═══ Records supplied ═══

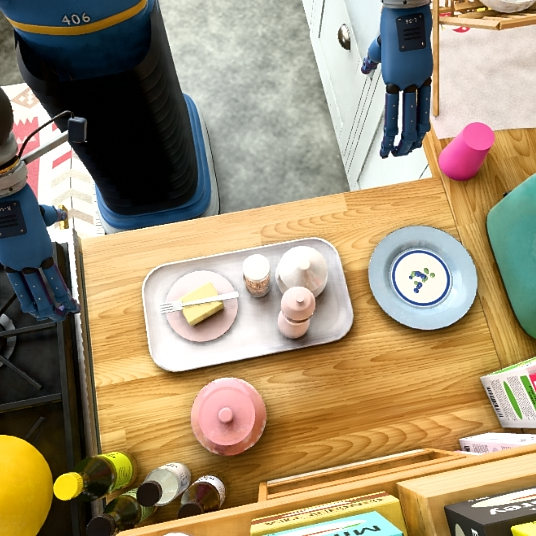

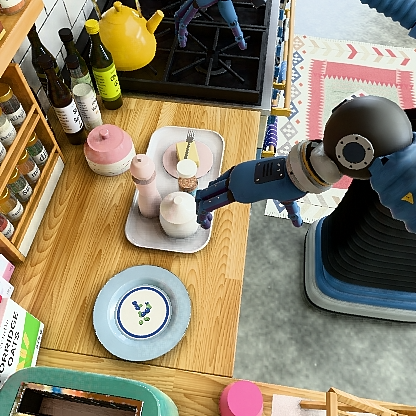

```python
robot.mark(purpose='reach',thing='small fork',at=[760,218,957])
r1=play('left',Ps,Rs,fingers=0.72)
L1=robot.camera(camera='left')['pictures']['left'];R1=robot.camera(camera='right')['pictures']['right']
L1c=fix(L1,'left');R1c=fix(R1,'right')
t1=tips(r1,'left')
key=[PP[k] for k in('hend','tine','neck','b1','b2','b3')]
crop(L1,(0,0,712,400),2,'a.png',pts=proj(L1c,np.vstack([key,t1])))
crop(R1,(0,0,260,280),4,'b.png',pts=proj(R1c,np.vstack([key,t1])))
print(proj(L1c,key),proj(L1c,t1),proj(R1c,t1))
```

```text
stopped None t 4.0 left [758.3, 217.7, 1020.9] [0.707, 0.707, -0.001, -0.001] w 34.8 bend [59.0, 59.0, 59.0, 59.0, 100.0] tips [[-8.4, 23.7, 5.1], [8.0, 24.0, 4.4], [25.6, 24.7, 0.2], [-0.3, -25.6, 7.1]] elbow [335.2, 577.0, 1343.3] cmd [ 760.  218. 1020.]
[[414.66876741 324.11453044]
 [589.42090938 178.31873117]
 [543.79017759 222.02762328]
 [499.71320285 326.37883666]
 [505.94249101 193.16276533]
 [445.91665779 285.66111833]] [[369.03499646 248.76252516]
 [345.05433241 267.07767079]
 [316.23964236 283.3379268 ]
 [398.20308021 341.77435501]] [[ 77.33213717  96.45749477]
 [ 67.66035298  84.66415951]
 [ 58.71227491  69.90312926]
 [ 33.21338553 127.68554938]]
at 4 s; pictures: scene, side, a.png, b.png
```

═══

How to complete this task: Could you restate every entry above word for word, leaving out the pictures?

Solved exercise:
```python
robot.mark(purpose='reach',thing='small fork',at=[760,218,957])
r1=play('left',Ps,Rs,fingers=0.72)
L1=robot.camera(camera='left')['pictures']['left'];R1=robot.camera(camera='right')['pictures']['right']
L1c=fix(L1,'left');R1c=fix(R1,'right')
t1=tips(r1,'left')
key=[PP[k] for k in('hend','tine','neck','b1','b2','b3')]
crop(L1,(0,0,712,400),2,'a.png',pts=proj(L1c,np.vstack([key,t1])))
crop(R1,(0,0,260,280),4,'b.png',pts=proj(R1c,np.vstack([key,t1])))
print(proj(L1c,key),proj(L1c,t1),proj(R1c,t1))
```

```text
stopped None t 4.0 left [758.3, 217.7, 1020.9] [0.707, 0.707, -0.001, -0.001] w 34.8 bend [59.0, 59.0, 59.0, 59.0, 100.0] tips [[-8.4, 23.7, 5.1], [8.0, 24.0, 4.4], [25.6, 24.7, 0.2], [-0.3, -25.6, 7.1]] elbow [335.2, 577.0, 1343.3] cmd [ 760.  218. 1020.]
[[414.66876741 324.11453044]
 [589.42090938 178.31873117]
 [543.79017759 222.02762328]
 [499.71320285 326.37883666]
 [505.94249101 193.16276533]
 [445.91665779 285.66111833]] [[369.03499646 248.76252516]
 [345.05433241 267.07767079]
 [316.23964236 283.3379268 ]
 [398.20308021 341.77435501]] [[ 77.33213717  96.45749477]
 [ 67.66035298  84.66415951]
 [ 58.71227491  69.90312926]
 [ 33.21338553 127.68554938]]
at 4 s; pictures: scene, side, a.png, b.png
```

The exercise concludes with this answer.